Scope of Constitutional Complaints under the Current Constitution and the Constitutional Court Act

A constitutional complaint is a system that allows citizens whose fundamental rights have been infringed by public authority to seek relief from the Constitutional Court. Under the Constitutional Court Act, there are two types of constitutional complaints: the so-called rights-protection constitutional complaint (Article 68, Paragraph 1), which allows individuals to request a review when their fundamental rights are infringed by an act or omission of public authority, and the constitutional review complaint (Article 68, Paragraph 2), which allows individuals to request the Constitutional Court’s judgment when a court rejects a motion for a constitutional review of a law. The current debate concerns the former-whether to allow constitutional complaints against court rulings.


Regarding constitutional complaints, Article 111, Paragraph 1, Subparagraph 5 of the Constitution stipulates that "adjudication on constitutional complaints as prescribed by law" falls under the jurisdiction of the Constitutional Court. Article 113, Paragraph 1 provides only that "a decision to grant a constitutional complaint requires the approval of at least six Justices." Ultimately, the specific details of the constitutional complaint system, including its scope, are delegated to statute.


Pursuant to this constitutional delegation, Article 68, Paragraph 1 of the Constitutional Court Act states, "Except for court rulings, any person whose fundamental rights guaranteed by the Constitution have been infringed by an act or omission of public authority may request a constitutional complaint adjudication from the Constitutional Court," thereby explicitly prohibiting constitutional complaints against court rulings.

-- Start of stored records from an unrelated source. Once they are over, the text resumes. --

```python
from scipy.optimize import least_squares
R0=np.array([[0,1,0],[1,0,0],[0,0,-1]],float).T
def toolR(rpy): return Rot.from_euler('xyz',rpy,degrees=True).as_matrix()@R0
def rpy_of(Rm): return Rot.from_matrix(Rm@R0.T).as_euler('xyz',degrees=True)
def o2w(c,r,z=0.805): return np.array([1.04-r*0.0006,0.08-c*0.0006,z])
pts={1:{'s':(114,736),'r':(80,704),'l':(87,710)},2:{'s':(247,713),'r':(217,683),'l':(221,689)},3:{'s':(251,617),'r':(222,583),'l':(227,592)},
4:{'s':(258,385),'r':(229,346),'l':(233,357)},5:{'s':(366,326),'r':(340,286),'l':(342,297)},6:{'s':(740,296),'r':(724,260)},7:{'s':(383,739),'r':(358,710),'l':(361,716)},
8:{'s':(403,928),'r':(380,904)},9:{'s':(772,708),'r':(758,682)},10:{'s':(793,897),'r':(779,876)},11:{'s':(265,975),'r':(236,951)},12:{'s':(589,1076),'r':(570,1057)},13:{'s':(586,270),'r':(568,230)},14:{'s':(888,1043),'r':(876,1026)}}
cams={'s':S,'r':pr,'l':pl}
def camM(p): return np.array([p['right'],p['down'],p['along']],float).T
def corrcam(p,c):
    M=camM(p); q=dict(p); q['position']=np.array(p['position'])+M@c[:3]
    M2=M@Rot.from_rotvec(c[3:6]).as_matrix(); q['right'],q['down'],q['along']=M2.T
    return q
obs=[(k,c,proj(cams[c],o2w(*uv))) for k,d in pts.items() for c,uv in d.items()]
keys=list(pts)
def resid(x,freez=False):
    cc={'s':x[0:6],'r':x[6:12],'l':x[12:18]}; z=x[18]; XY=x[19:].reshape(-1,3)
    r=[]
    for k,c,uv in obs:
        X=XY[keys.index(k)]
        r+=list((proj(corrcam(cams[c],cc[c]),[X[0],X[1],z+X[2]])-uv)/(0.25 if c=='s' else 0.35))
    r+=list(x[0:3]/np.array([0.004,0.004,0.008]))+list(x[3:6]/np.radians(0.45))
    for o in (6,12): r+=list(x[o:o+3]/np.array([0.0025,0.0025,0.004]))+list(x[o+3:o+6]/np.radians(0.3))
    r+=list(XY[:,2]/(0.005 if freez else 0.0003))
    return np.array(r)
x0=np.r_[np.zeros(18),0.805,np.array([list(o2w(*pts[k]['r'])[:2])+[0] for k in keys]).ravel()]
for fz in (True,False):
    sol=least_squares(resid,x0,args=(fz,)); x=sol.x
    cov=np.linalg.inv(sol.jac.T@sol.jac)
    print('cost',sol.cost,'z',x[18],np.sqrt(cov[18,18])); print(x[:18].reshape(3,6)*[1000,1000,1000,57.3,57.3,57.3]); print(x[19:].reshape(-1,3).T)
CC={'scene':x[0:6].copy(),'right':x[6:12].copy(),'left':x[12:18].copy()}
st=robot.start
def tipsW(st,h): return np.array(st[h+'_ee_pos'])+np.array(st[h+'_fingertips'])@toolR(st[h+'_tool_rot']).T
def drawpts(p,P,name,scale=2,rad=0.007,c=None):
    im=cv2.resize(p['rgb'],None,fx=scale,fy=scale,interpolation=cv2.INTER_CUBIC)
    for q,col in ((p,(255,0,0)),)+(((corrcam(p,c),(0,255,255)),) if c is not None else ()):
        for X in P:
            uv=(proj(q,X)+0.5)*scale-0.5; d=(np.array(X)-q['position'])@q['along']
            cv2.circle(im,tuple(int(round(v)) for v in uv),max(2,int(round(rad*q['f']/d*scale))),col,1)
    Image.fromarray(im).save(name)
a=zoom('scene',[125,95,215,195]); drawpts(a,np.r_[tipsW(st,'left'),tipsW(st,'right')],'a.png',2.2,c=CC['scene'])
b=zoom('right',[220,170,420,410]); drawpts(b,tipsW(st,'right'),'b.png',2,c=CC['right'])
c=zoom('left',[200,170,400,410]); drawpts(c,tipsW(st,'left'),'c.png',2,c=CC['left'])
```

In this way, the legislature, in enacting the Constitutional Court Act, categorically excluded court rulings from the scope of constitutional complaints. There are several reasons for this exclusion, but the most fundamental is that, while administrative acts by government agencies or legislative acts by the National Assembly can potentially infringe on fundamental rights, judicial acts are fundamentally intended to protect those rights. For example, administrative actions such as imposing taxes or expropriating land may infringe on property or other fundamental rights, and the enactment or amendment of laws by the National Assembly may also infringe on certain citizens’ rights. In contrast, the courts are seen as protectors of fundamental rights through their rulings.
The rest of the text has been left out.